Índice
O que é o líquor?
O líquor ou líquido cerebroespinhal é um fluido aquoso e incolor que ocupa o espaço subaracnóideo e as cavidades ventriculares. A função primordial do líquor é de proteção mecânica, que atua como um travesseiro entre o sistema nervoso central e o estojo ósseo.
Durante muito tempo acreditou-se que o líquor seria formado somente pelos plexos coroides, estrutura enovelada formada por dobras de pia-máter, vasos sanguíneos e células ependimárias modificadas. Contudo, estudos mais modernos mostraram que o líquor é produzido mesmo na ausência de plexos coroides, sendo o epêndima das paredes ventriculares também responsável por sua produção.
Além disso, acreditava-se que o líquor resultaria apenas de um processo de filtração do plasma pelos plexos coroides. Entretanto, sabe-se hoje que ele é ativamente secretado pelo epitélio ependimário, sobretudo dos plexos coroides, e sua composição é determinada por mecanismos de transporte específicos.
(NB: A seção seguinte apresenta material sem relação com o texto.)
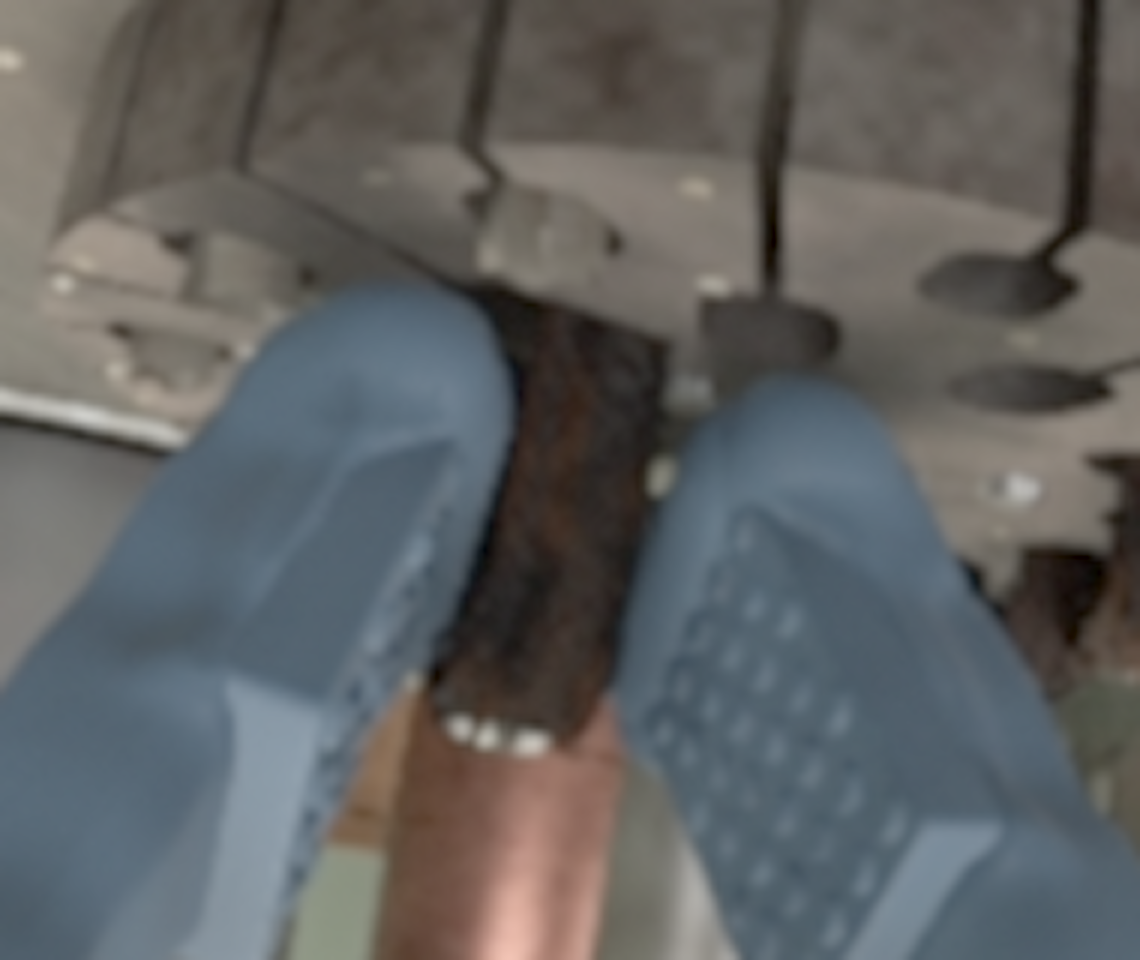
Além de ser uma proteção mecânica, o líquor contribuiu para a manutenção de um meio químico estável no sistema ventricular, por meio de troca de componentes com os espaços intersticiais; excreta produtos tóxicos do metabolismo das células do tecido nervoso que passam aos espaços intersticiais; e é um veículo de comunicação entre diferentes áreas do SNC (por exemplo, hormônios produzidos no hipotálamo são liberados no sangue e no líquor, podendo agir sobre regiões distantes do sistema ventricular).
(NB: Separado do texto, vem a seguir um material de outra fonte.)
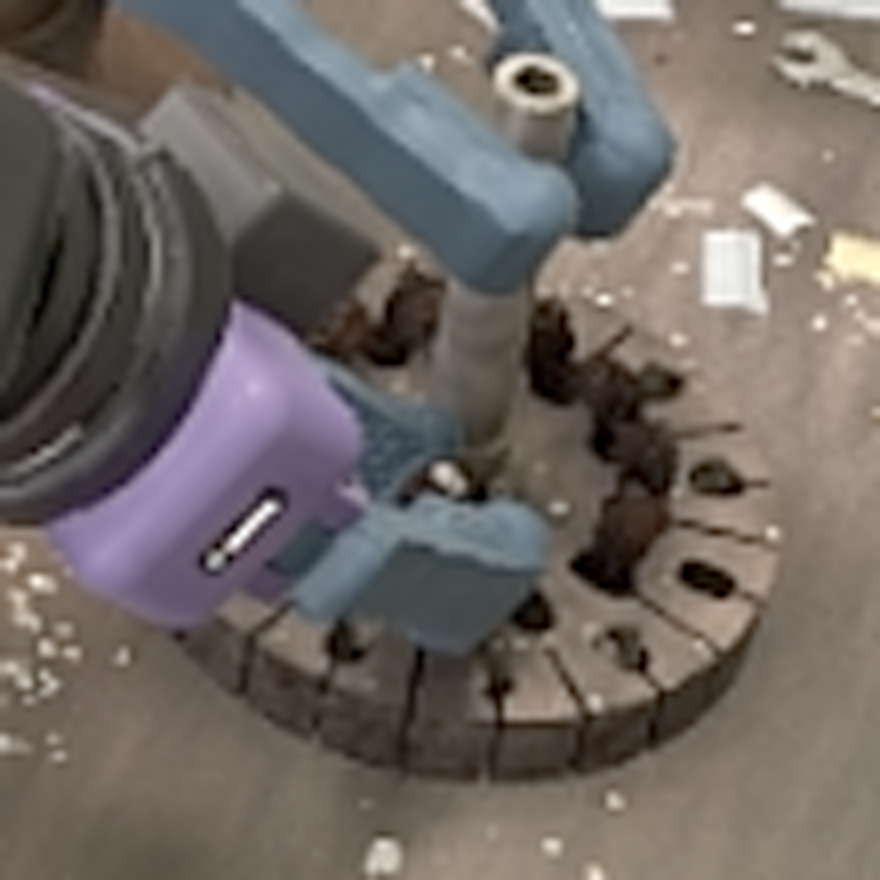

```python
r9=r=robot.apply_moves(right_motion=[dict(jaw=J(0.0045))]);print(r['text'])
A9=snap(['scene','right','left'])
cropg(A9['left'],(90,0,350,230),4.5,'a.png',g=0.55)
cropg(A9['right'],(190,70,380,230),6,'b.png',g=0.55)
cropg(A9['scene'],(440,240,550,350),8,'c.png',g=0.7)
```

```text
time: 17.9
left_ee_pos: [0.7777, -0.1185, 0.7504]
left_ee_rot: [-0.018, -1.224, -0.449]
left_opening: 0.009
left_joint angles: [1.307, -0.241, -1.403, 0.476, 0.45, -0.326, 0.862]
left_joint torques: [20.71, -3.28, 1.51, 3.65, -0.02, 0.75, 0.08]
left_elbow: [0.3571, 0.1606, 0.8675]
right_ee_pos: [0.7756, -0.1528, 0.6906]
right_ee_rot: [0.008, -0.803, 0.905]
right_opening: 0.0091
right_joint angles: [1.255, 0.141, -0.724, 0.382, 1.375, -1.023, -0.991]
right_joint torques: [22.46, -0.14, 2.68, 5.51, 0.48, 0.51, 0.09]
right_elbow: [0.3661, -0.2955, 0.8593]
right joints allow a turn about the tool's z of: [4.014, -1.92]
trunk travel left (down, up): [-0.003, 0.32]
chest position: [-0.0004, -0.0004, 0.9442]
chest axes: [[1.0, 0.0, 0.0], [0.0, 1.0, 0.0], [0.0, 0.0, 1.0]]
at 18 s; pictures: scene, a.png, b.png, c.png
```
Onde o líquor é encontrado?
O LCS é secretado nos ventrículos cerebrais, principalmente pelos plexos coroides (redes capilares cercadas por epitélio cuboidal ou colunar) e pela superfície cerebral.
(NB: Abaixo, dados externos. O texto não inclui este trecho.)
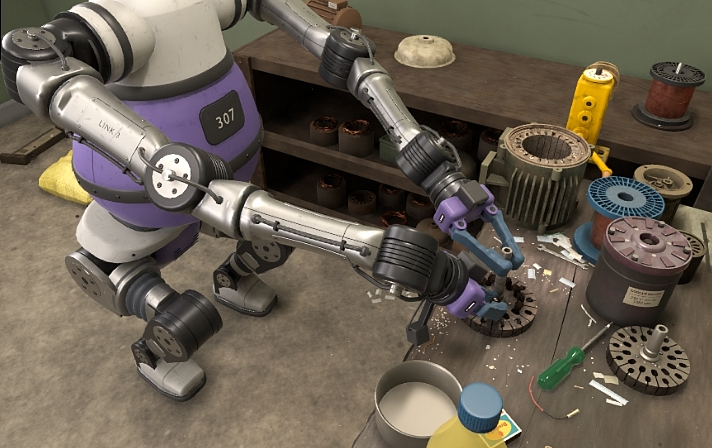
O LCS flui dos ventrículos laterais pelo forame de Monro para dentro do terceiro ventrículo. De lá, flui para o quarto ventrículo pelo aqueduto de Sylvius e, então, através do forame de Magendie-Luschka para o espaço subaracnóideo (o espaço subaracnóideo situa-se entre a aracnoide e a pia-máter, que, junto com a dura-máter, formam as três camadas de meninges que cobrem o SNC).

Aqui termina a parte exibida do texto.